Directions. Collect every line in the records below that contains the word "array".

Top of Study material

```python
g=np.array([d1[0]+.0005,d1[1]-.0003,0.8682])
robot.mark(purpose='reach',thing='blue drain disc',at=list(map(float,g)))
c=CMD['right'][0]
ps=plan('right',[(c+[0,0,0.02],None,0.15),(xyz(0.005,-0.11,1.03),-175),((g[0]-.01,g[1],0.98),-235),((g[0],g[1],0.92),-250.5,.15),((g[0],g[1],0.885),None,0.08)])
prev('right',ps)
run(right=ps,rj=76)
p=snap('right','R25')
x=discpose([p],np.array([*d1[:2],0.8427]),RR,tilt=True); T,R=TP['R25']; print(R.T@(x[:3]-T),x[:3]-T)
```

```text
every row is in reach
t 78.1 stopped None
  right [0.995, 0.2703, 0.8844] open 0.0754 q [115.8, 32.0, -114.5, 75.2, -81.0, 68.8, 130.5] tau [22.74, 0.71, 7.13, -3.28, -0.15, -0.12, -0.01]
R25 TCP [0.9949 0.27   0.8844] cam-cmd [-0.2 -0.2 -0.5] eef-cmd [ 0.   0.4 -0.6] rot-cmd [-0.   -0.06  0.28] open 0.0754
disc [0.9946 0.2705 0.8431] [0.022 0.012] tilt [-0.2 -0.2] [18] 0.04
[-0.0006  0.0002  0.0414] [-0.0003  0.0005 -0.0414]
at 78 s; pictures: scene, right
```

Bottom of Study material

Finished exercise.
g=np.array([d1[0]+.0005,d1[1]-.0003,0.8682])
x=discpose([p],np.array([*d1[:2],0.8427]),RR,tilt=True); T,R=TP['R25']; print(R.T@(x[:3]-T),x[:3]-T)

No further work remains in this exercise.